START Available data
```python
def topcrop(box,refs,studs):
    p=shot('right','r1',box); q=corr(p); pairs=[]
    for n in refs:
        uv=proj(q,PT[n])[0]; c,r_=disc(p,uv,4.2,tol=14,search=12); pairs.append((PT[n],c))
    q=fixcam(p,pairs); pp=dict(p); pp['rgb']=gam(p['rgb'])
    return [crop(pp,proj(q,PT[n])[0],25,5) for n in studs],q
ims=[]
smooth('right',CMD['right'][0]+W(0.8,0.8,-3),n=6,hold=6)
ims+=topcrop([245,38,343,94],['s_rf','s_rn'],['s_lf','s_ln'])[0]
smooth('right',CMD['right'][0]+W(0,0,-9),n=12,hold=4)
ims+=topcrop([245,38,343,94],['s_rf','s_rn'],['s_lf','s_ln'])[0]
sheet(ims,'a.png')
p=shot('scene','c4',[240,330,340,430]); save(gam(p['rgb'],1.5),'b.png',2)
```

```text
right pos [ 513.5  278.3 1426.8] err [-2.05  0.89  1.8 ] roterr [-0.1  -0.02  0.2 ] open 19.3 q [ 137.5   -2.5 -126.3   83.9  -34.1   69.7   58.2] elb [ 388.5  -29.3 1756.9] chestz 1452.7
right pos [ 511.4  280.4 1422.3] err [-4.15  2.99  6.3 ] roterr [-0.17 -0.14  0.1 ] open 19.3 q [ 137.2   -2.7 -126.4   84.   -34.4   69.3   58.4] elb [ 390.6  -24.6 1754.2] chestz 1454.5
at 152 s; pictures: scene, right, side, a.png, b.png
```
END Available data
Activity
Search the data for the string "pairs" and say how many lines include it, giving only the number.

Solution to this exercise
3